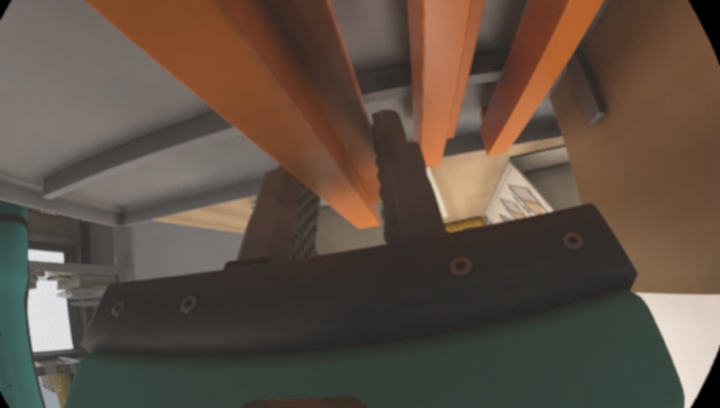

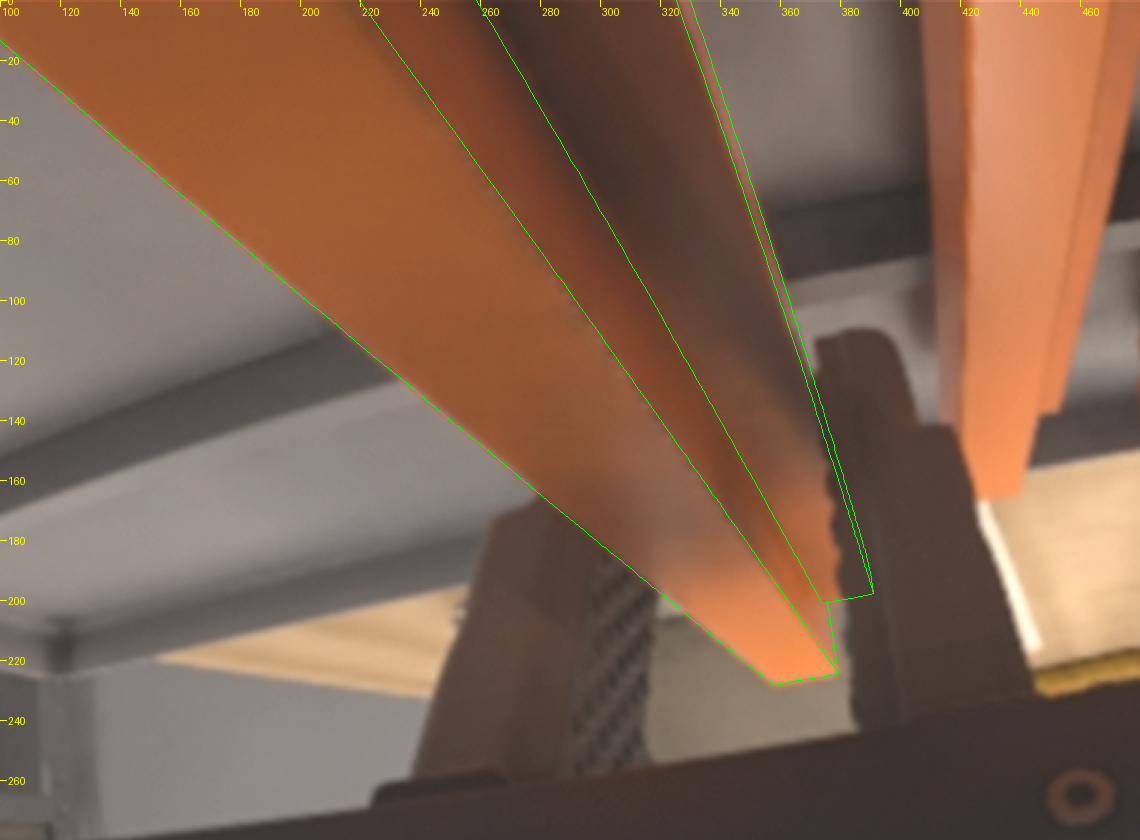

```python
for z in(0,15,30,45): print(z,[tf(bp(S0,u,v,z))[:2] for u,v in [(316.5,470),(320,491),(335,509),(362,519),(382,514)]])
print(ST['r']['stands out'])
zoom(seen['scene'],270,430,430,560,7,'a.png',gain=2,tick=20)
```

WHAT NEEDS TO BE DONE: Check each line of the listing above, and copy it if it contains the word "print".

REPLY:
for z in(0,15,30,45): print(z,[tf(bp(S0,u,v,z))[:2] for u,v in [(316.5,470),(320,491),(335,509),(362,519),(382,514)]])
print(ST['r']['stands out'])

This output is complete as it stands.